Horst sucked in a breath. He turned from his father and stared out the window at the work detail returning from a hard day’s labor. “Well, I’m not Otto, am I? And that’s what you can’t stand the most. Go dig up his bones, attach strings to them, and make him dance for you. I refuse to do it.”
“You’re a Jew lover, aren’t you?”
Horst held his breath.
“Well, aren’t you?” Vater grabbed him by the upper arm, his grasp vise-like. “That’s why you refuse such an important position.”
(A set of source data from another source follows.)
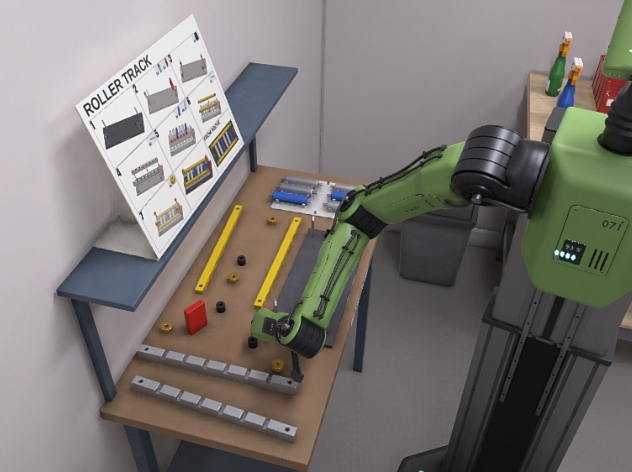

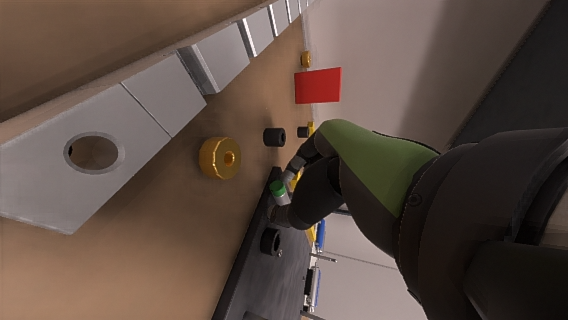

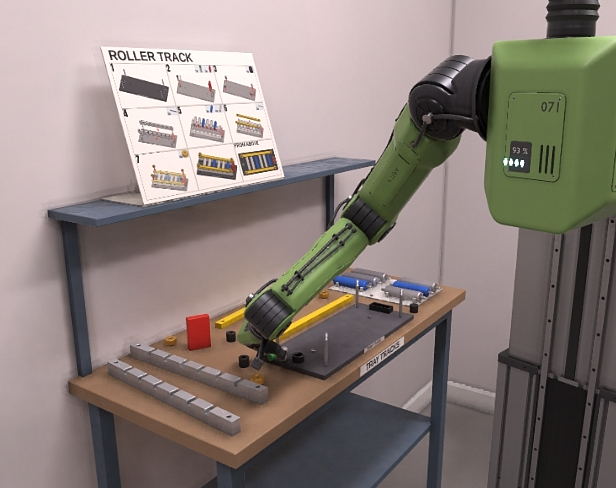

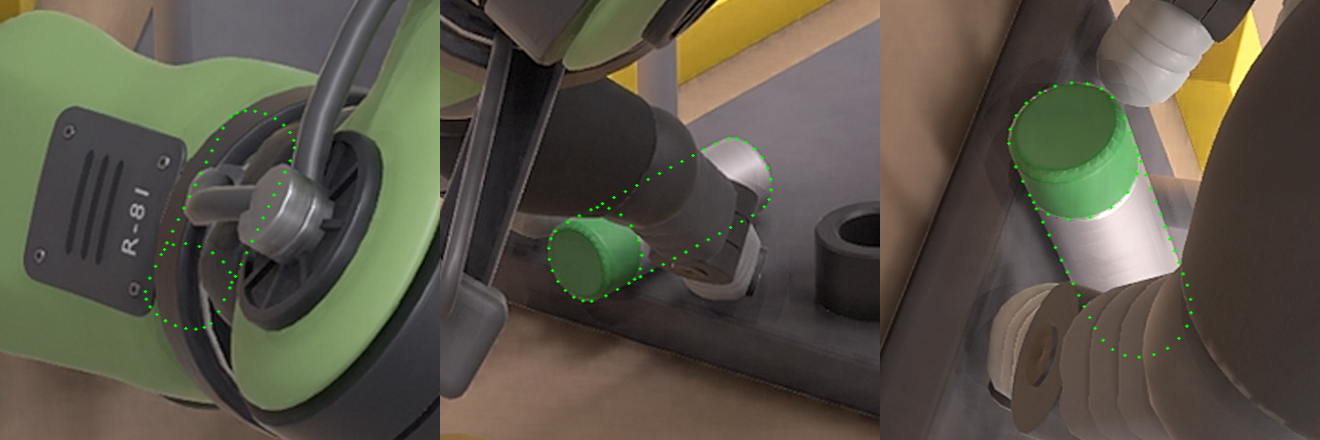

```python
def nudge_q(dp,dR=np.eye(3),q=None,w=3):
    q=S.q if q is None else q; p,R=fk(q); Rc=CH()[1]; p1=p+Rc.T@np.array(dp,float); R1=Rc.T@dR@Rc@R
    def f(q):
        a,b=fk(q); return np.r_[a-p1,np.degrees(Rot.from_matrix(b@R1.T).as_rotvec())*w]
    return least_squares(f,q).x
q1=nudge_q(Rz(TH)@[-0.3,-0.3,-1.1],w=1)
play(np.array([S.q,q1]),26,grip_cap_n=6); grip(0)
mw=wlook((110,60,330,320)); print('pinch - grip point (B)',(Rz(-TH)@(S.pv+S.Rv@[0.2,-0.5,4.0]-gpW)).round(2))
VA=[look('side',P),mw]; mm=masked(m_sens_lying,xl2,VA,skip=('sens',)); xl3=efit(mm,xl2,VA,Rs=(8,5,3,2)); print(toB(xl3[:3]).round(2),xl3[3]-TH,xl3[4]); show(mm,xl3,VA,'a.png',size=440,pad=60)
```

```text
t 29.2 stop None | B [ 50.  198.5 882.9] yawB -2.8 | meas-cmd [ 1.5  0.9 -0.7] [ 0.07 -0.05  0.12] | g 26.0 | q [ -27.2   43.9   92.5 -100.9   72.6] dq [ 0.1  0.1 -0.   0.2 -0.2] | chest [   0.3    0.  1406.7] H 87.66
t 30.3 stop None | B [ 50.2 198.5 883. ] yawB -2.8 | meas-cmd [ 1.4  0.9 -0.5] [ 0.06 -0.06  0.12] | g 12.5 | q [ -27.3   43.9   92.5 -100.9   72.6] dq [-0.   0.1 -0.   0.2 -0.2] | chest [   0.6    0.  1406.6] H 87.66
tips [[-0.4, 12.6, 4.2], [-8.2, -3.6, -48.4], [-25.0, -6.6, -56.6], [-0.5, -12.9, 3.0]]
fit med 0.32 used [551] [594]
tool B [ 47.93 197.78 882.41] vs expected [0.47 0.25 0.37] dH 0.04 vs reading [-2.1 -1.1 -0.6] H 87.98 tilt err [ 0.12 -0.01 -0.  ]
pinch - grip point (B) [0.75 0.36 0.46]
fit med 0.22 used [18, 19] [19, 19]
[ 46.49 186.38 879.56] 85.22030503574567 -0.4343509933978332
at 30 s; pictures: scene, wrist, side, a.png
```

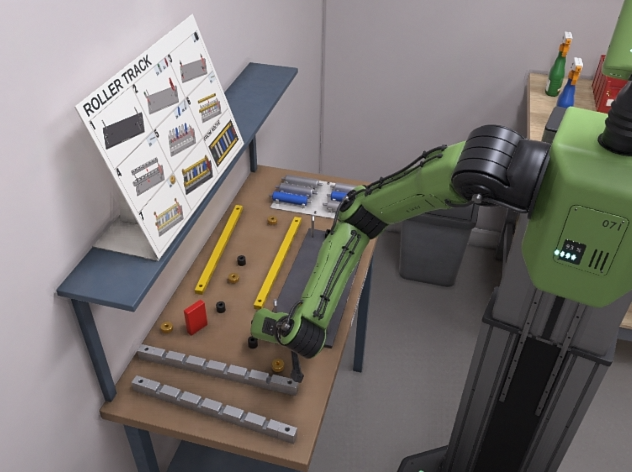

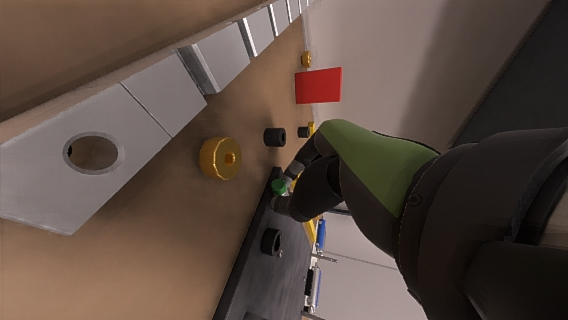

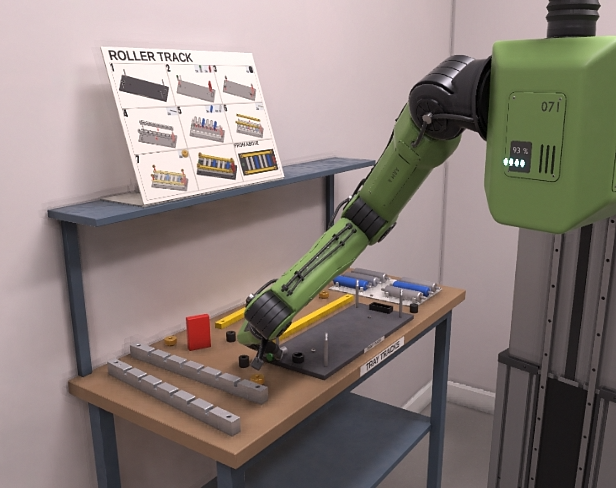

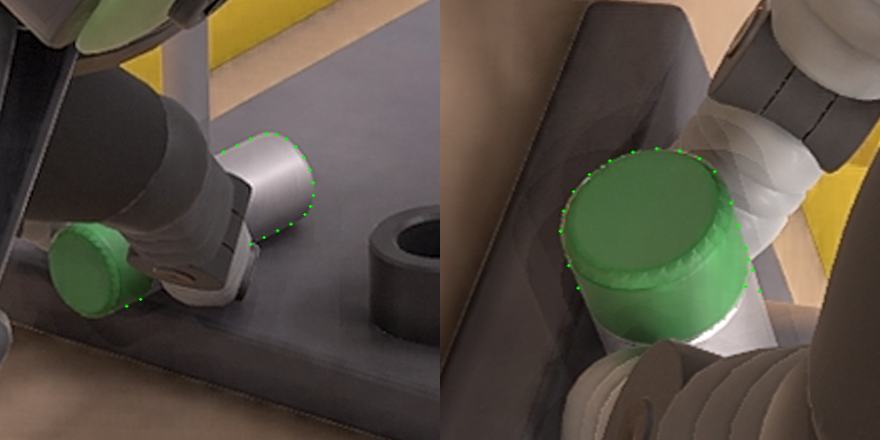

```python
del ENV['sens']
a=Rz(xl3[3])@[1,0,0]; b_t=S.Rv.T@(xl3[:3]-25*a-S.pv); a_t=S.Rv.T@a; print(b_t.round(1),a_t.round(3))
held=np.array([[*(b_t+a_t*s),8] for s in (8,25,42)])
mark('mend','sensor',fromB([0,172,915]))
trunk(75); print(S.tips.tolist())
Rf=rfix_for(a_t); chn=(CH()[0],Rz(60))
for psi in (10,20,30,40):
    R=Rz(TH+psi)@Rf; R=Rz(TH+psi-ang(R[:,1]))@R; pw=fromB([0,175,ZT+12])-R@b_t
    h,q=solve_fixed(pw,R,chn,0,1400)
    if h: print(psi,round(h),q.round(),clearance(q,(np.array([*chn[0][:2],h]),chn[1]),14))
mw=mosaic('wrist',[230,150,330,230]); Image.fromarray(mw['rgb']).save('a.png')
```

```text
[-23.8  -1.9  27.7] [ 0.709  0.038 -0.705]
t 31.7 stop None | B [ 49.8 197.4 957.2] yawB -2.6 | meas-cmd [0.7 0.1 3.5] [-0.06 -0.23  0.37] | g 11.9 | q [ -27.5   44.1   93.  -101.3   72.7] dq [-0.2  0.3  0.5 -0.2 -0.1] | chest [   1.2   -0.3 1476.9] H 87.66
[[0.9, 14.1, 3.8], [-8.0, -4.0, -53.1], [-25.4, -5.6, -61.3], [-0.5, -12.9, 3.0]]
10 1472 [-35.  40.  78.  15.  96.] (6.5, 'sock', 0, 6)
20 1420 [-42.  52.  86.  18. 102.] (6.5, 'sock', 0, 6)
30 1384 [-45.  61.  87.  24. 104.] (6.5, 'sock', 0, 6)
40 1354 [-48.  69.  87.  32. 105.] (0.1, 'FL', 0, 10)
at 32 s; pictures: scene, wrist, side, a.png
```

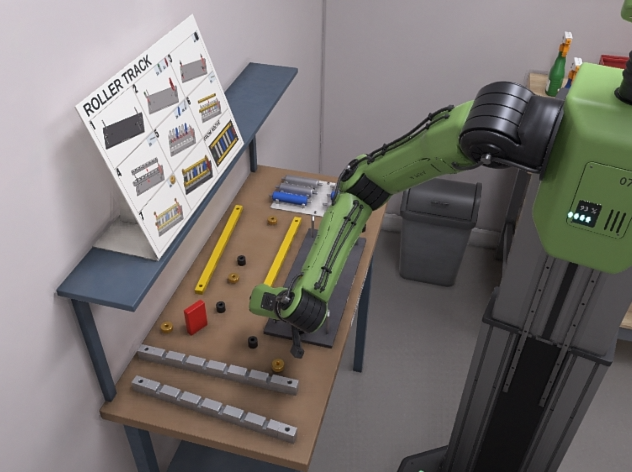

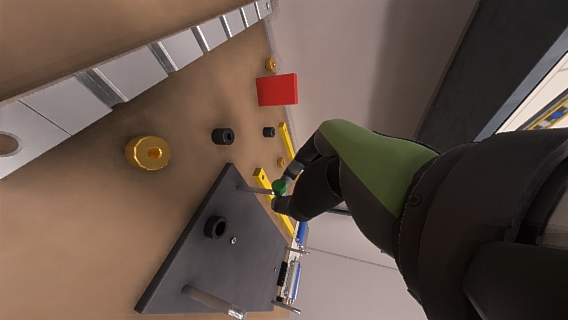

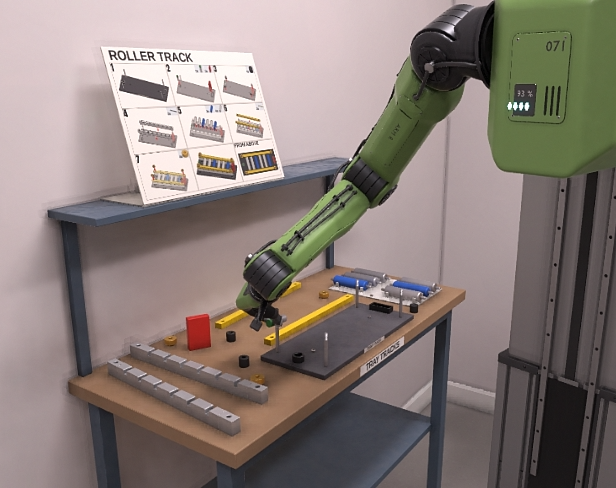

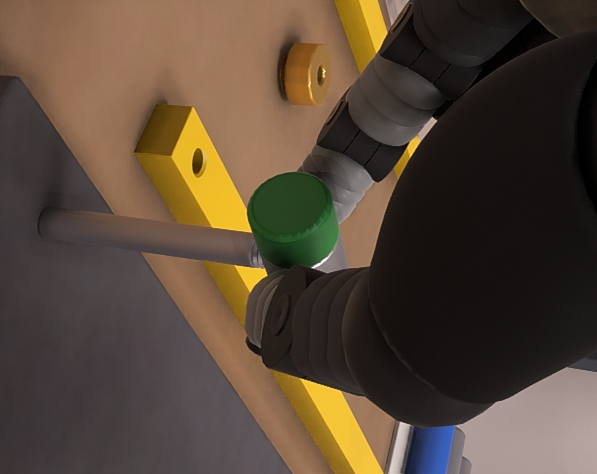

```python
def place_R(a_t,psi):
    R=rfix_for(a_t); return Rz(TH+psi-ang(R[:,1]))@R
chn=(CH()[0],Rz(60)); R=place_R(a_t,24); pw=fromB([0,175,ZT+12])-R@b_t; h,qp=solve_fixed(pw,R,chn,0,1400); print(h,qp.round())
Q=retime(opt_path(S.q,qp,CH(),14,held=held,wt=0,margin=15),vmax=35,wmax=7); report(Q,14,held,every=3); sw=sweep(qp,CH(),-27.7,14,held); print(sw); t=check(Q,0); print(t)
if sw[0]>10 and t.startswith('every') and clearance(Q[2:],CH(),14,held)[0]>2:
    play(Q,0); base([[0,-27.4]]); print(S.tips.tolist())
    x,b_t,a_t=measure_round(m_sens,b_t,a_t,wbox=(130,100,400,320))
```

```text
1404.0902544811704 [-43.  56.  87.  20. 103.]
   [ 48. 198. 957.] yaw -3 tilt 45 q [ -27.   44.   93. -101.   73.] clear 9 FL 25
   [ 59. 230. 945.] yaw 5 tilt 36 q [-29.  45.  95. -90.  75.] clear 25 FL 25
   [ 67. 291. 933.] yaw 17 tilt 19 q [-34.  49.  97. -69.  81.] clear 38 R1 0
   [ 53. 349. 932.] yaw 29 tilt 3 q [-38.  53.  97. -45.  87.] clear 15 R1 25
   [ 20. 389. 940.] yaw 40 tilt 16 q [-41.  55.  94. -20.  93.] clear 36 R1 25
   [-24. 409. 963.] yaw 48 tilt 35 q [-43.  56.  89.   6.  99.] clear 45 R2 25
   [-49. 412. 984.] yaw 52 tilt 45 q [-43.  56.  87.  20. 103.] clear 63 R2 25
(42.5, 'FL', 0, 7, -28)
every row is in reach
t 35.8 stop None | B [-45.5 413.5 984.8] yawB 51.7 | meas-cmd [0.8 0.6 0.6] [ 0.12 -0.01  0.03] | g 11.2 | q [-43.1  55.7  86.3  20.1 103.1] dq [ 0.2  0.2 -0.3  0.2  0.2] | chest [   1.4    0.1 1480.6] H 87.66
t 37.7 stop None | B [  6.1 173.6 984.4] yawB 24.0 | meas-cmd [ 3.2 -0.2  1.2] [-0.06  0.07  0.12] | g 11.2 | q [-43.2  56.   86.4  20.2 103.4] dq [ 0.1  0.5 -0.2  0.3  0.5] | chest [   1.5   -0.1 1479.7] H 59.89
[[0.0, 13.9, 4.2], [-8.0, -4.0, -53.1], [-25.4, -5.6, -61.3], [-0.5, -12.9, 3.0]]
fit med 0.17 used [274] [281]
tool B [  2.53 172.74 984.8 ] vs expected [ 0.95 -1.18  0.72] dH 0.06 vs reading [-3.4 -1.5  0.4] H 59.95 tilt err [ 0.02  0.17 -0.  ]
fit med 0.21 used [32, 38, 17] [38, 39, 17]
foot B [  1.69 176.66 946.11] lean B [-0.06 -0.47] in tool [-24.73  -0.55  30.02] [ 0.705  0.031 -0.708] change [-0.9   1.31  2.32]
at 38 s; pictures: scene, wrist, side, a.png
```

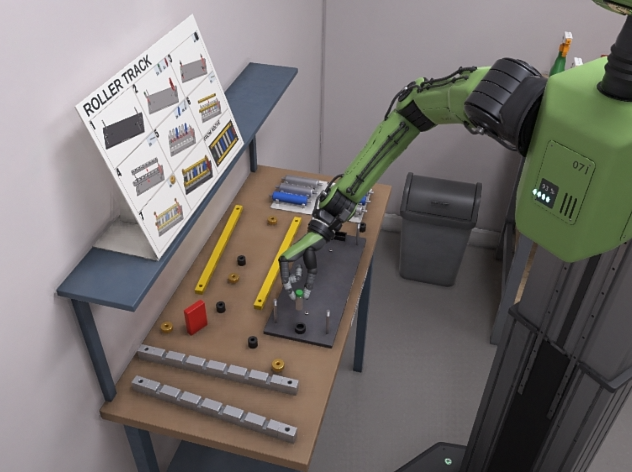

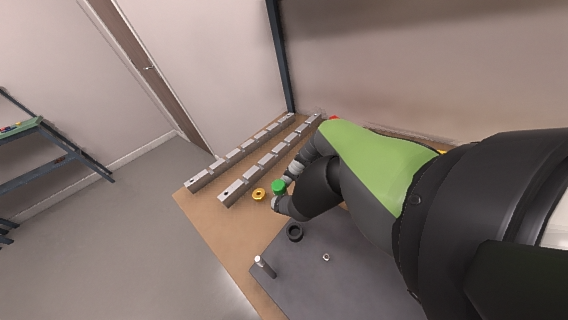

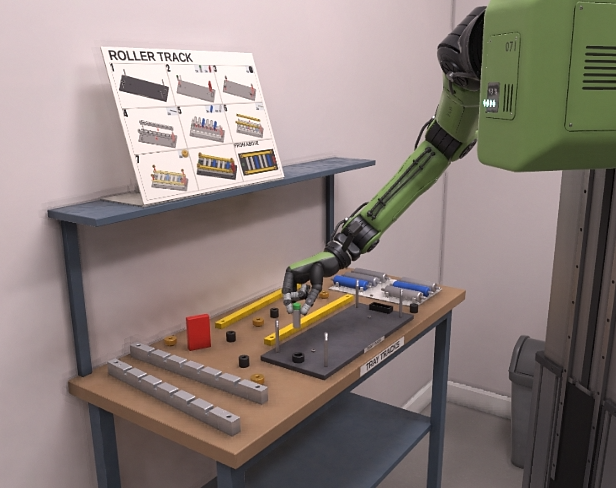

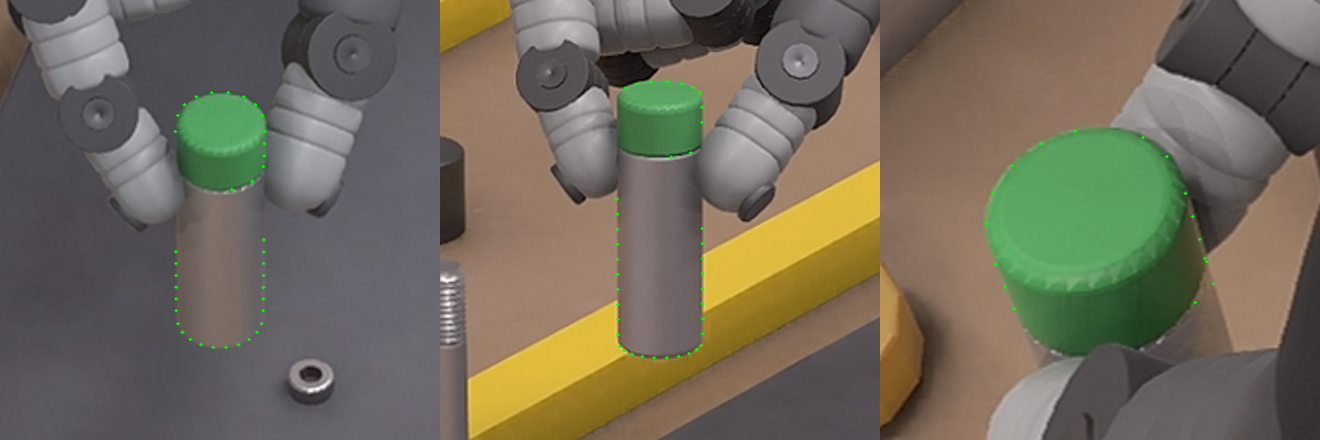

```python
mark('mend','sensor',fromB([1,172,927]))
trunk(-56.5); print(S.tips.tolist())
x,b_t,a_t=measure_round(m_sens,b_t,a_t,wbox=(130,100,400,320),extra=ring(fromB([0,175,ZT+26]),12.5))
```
“Nein.” Ja. Ja, he was. But that would be the death of him.
“Then I order you to take the job. I’ll have the transfer papers drawn up immediately.”
Horst shook himself free of Vater’s hold and spun to face him. He squared his shoulders, straightened, and puffed out his chest. “You will do no such thing. If I ever want such a job, I will earn it, like every other German soldier must. Until then, I will continue as Minister of Architectural Preservation in Prague. And don’t you ever, ever pay me a surprise visit again. If you don’t leave me alone, I’ll render you unable to bother me.” He clutched the revolver’s grip. “Do I make myself clear?”
A vein bulged in Vater’s neck. “You are no son of mine. Do I make myself clear?”
The slamming of the door reverberated in Horst’s ears.
How could he have ever tried to win Vater’s favor?
How could he have ever wanted to be like him?
The sun just touched the western horizon as German soldiers marched David and the rest of his work detail into the gate at Terezín, under the arch in the thick stone wall. A different gate, the one into the small fortress, read Arbeit Macht Frei. Work Makes You Free.
His body ached from splitting rocks all day long. What on earth could the Germans need with so many stones? They could have built ten pyramids with the ones he split just himself.
A violent cough racked his body. He struggled for breath.
Egon grabbed him by the hand. “Come on. You have to keep up.”
A difficult directive, more so each passing day. His legs were as heavy as any of the rocks in the quarry. He dragged his mallet through the mud, lacking the strength to carry it.